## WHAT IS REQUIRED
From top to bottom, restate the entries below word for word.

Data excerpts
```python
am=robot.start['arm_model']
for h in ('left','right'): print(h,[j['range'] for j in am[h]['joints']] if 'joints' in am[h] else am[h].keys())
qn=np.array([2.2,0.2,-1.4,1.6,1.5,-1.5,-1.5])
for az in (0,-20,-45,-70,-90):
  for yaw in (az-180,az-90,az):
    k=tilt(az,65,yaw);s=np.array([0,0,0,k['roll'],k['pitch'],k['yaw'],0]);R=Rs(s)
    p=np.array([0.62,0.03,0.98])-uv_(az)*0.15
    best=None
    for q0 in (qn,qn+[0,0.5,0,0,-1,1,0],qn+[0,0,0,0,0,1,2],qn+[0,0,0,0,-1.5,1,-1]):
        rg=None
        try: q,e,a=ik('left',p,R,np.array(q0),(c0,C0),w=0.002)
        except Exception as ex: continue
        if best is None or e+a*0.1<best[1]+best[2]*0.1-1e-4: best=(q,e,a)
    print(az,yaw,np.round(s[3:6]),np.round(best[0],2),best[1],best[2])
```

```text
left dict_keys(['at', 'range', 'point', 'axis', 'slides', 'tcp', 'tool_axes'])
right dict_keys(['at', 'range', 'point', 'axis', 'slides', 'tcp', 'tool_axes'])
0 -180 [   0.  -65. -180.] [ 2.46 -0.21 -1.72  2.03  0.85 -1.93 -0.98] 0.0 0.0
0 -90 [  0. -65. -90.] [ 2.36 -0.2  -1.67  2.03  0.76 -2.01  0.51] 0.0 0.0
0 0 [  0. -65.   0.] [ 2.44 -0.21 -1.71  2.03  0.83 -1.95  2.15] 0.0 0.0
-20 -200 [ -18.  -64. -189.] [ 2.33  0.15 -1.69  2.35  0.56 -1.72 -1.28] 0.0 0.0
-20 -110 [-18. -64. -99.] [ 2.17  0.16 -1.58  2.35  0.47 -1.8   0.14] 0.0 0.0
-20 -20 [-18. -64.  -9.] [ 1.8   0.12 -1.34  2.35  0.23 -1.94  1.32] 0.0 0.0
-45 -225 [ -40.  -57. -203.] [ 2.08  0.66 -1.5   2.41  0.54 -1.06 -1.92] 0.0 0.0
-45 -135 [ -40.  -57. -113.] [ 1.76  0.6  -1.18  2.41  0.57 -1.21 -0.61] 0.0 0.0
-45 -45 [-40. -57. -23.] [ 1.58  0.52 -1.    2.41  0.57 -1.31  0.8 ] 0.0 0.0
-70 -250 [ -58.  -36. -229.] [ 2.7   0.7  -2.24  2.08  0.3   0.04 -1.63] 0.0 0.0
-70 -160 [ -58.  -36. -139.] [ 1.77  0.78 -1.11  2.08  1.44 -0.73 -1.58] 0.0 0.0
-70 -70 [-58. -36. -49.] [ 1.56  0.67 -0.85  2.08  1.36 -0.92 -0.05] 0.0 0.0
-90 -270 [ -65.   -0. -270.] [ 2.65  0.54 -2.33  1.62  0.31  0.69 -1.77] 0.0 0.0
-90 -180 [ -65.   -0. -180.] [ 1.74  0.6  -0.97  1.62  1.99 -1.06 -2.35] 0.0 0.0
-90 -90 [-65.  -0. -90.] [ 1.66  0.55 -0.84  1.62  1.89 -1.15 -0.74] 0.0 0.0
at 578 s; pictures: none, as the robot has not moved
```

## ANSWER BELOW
```python
am=robot.start['arm_model']
for h in ('left','right'): print(h,[j['range'] for j in am[h]['joints']] if 'joints' in am[h] else am[h].keys())
qn=np.array([2.2,0.2,-1.4,1.6,1.5,-1.5,-1.5])
for az in (0,-20,-45,-70,-90):
  for yaw in (az-180,az-90,az):
    k=tilt(az,65,yaw);s=np.array([0,0,0,k['roll'],k['pitch'],k['yaw'],0]);R=Rs(s)
    p=np.array([0.62,0.03,0.98])-uv_(az)*0.15
    best=None
    for q0 in (qn,qn+[0,0.5,0,0,-1,1,0],qn+[0,0,0,0,0,1,2],qn+[0,0,0,0,-1.5,1,-1]):
        rg=None
        try: q,e,a=ik('left',p,R,np.array(q0),(c0,C0),w=0.002)
        except Exception as ex: continue
        if best is None or e+a*0.1<best[1]+best[2]*0.1-1e-4: best=(q,e,a)
    print(az,yaw,np.round(s[3:6]),np.round(best[0],2),best[1],best[2])
```

```text
left dict_keys(['at', 'range', 'point', 'axis', 'slides', 'tcp', 'tool_axes'])
right dict_keys(['at', 'range', 'point', 'axis', 'slides', 'tcp', 'tool_axes'])
0 -180 [   0.  -65. -180.] [ 2.46 -0.21 -1.72  2.03  0.85 -1.93 -0.98] 0.0 0.0
0 -90 [  0. -65. -90.] [ 2.36 -0.2  -1.67  2.03  0.76 -2.01  0.51] 0.0 0.0
0 0 [  0. -65.   0.] [ 2.44 -0.21 -1.71  2.03  0.83 -1.95  2.15] 0.0 0.0
-20 -200 [ -18.  -64. -189.] [ 2.33  0.15 -1.69  2.35  0.56 -1.72 -1.28] 0.0 0.0
-20 -110 [-18. -64. -99.] [ 2.17  0.16 -1.58  2.35  0.47 -1.8   0.14] 0.0 0.0
-20 -20 [-18. -64.  -9.] [ 1.8   0.12 -1.34  2.35  0.23 -1.94  1.32] 0.0 0.0
-45 -225 [ -40.  -57. -203.] [ 2.08  0.66 -1.5   2.41  0.54 -1.06 -1.92] 0.0 0.0
-45 -135 [ -40.  -57. -113.] [ 1.76  0.6  -1.18  2.41  0.57 -1.21 -0.61] 0.0 0.0
-45 -45 [-40. -57. -23.] [ 1.58  0.52 -1.    2.41  0.57 -1.31  0.8 ] 0.0 0.0
-70 -250 [ -58.  -36. -229.] [ 2.7   0.7  -2.24  2.08  0.3   0.04 -1.63] 0.0 0.0
-70 -160 [ -58.  -36. -139.] [ 1.77  0.78 -1.11  2.08  1.44 -0.73 -1.58] 0.0 0.0
-70 -70 [-58. -36. -49.] [ 1.56  0.67 -0.85  2.08  1.36 -0.92 -0.05] 0.0 0.0
-90 -270 [ -65.   -0. -270.] [ 2.65  0.54 -2.33  1.62  0.31  0.69 -1.77] 0.0 0.0
-90 -180 [ -65.   -0. -180.] [ 1.74  0.6  -0.97  1.62  1.99 -1.06 -2.35] 0.0 0.0
-90 -90 [-65.  -0. -90.] [ 1.66  0.55 -0.84  1.62  1.89 -1.15 -0.74] 0.0 0.0
at 578 s; pictures: none, as the robot has not moved
```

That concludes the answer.